Тетя Зента больше не спорит, и папа не говорит им, как тщательно запер двери нашего дома, как спрятал ключи, похоже, за эти две недели, что мы покинули дом, что-то изменилось. И хоть наше возвращение домой кажется уже менее вероятным, но все-таки пока еще реальным.

Когда пароход отчалил, мама и тетушки вывели всех детей на палубу. Мы уже покинули Лиепайский порт, вокруг была только черная вода, темно-серое небо да туман насколько хватал глаз.

Потом слева, в плотной, мрачной пелене проступили очертания дерева. Это была береза, дерево, которое древние латыши почитали священным, одинокая, росла она на высокой дюне. Странное чувство вызывала она: без листьев, без привычного окружения растущих рядом деревьев береза выглядела ограбленной и незащищенной.

— Смотри, — показала тетя Зента, — последнее дерево Латвии. Самое последнее, не забудь его.

Она кладет ладонь мне на голову и долго не отнимает руки, хочет, чтобы я его увидела.

В первый раз вероятность того, что я никогда больше не вернусь в свою кроватку с голубой пуховой периной, не вернусь на пастбище к Голубке, обрела реальные очертания. Меня охватило тоскливое чувство, которое разрывало мое сердце на части. Мне захотелось коснуться этого дерева, обнять его, но я, конечно, не могла. Я не спускала с березы глаз, пока она не исчезла в грязном сером тумане.
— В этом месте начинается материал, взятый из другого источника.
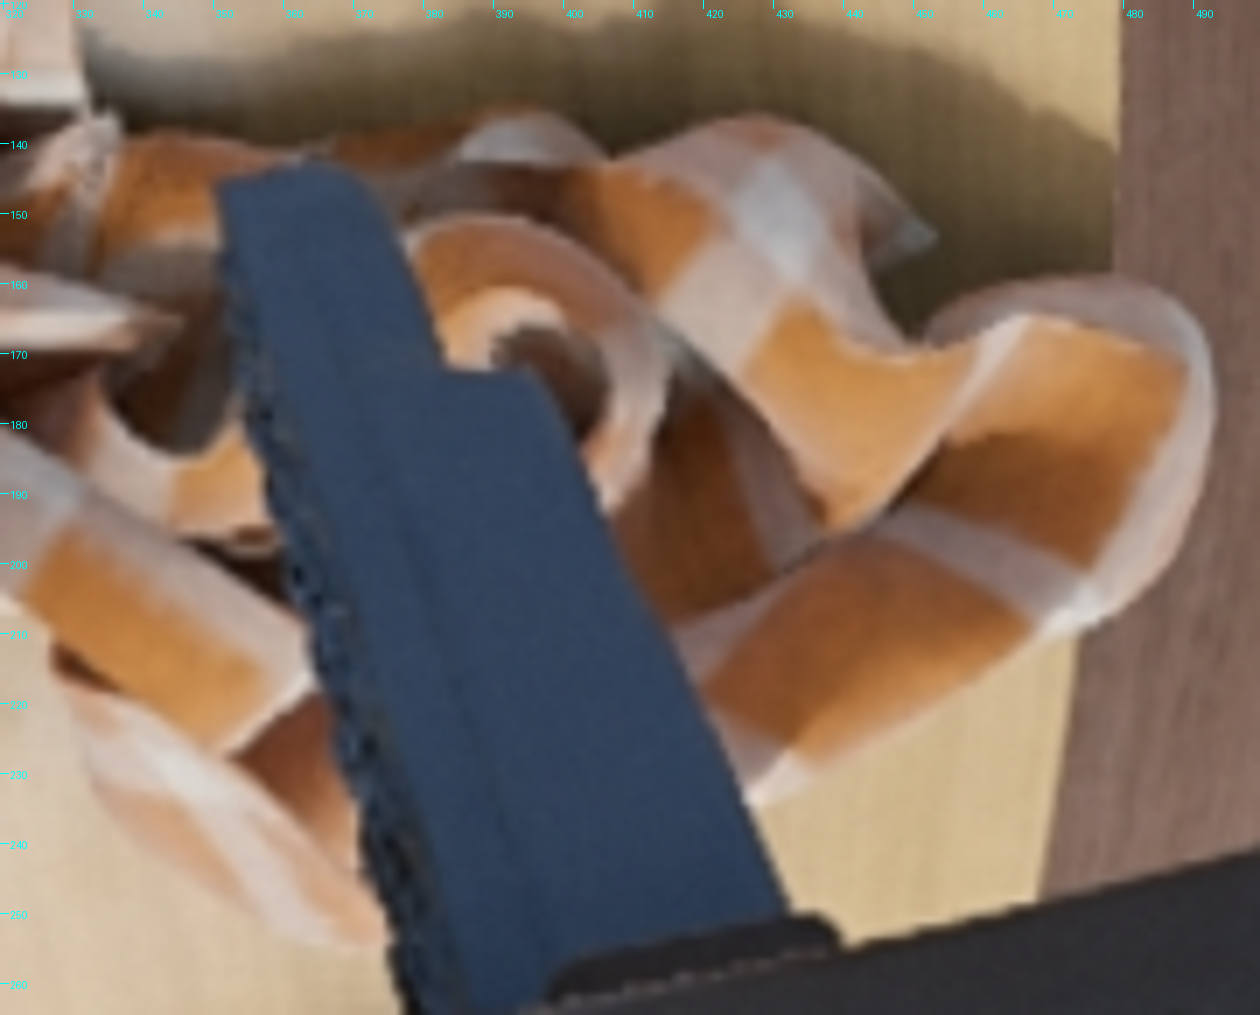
— Обещай, что не забудешь, — говорит мама, и я киваю.

Еще и сейчас иногда это дерево приходит ко мне во сне, и каждый раз я испытываю то же разрывающее сердце щемящее чувство, я вспоминаю о нем каждый раз, когда вижу одинокую березу, гораздо чаще, чем можно было ожидать.

Недавно двоюродная сестра рассказала мне, что в ту ночь сопровождавший наши суда конвой бомбили, пробоину получило находившееся к нам ближе всех судно. Застигнутые врасплох пассажиры и раненые набились в уже и так переполненные трюмы, немецкие солдаты кричали, выталкивали их. Люди спасались, прыгая с тонущего корабля, спускаясь по раскачивающемуся трапу, чтобы другие их взяли на борт. Мне стало страшно при мысли о том, что нас бомбили и что мы спаслись только благодаря чистой случайности.
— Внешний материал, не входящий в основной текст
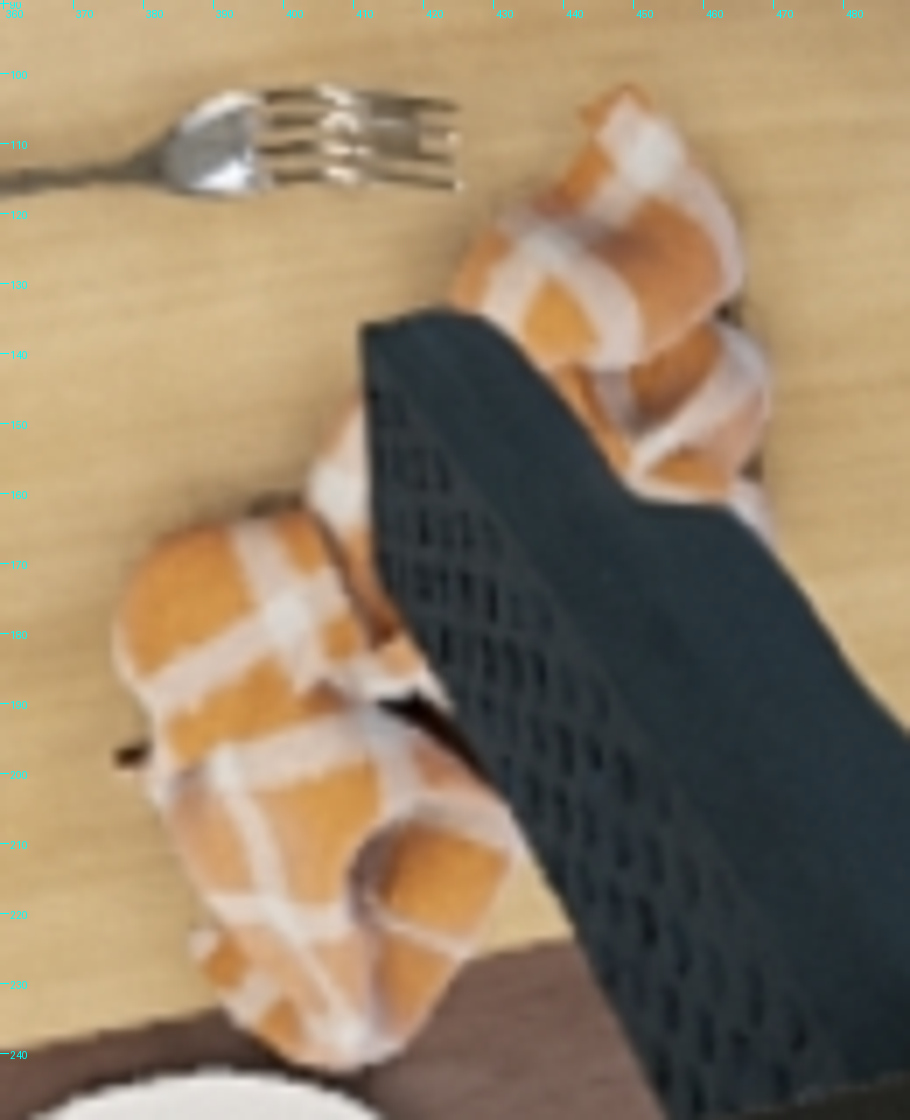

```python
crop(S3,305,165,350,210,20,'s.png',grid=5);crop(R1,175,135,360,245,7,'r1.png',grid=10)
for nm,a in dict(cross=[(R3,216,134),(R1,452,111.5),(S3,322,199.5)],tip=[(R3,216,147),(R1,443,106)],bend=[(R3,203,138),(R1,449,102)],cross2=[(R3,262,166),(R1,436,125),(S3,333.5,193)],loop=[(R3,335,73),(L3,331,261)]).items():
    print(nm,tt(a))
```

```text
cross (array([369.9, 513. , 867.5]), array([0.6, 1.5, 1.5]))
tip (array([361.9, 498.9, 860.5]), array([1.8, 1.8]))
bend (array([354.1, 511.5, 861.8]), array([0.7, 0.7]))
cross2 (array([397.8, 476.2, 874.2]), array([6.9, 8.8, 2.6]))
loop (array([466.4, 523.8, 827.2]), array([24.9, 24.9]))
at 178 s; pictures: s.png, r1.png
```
Я ничего этого не помню, хотя, несомненно, все видела и слышала. Я помню только разрывающее сердце чувство потери, когда я смотрела, как исчезает во мгле последняя латвийская береза. Я переживала это вновь и вновь. За серой мглой, которая поглотила ее, осталась Латвия, солнце, наш дом и моя комната.
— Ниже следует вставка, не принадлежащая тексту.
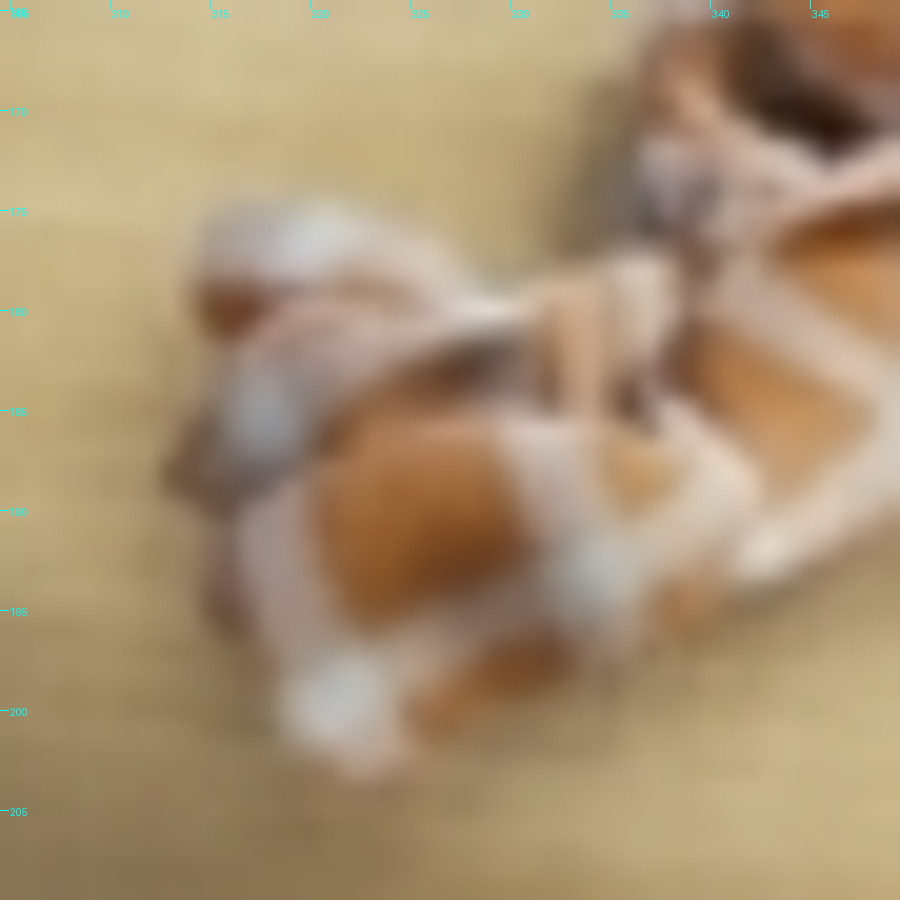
Взрослые считали, что как только мы окажемся в Германии, нам разрешат связаться с друзьями, подыскать жилье, свободно передвигаться. Но этого не произошло — надзиратели в мундирах со свастикой на рукаве и с винтовками на плече целыми днями держат нас на перроне, потом сажают в поезд, который через всю Германию везет нас в Польшу, потом снова возвращается в Германию. После недельного путешествия в поезде нас привозят в местечко под названием Леерте.

Обшарпанные серые бараки окружены высоким забором из колючей проволоки. Грязные окна забраны металлическими решетками, снаружи на дверях тоже щеколды и решетки. Пейзаж вокруг концентрационного лагеря серый, унылый. Однообразия заброшенных полей не нарушают ни дома, ни деревья.

За воротами начинается пространство, покрытое топкой грязью.

Если когда-то здесь и росла трава, то сейчас даже самый крохотный росток давно превратился в прах. Перед нами грязь, одна только грязь. Кое-где проложены узкие мостки, чтобы ненароком кто-нибудь не увяз здесь на веки вечные, но и мостки в грязи, ноги скользят.

Надзиратели в черных мундирах и высоких черных сапогах гонят нас вперед. В руках у них тонкие длинные палки, похожие на хлысты наездников, они нетерпеливо хлещут ими себя по сапогам. Большие черные собаки на поводках готовы броситься на нас. Черные козырьки фуражек наших охранников мрачно блестят.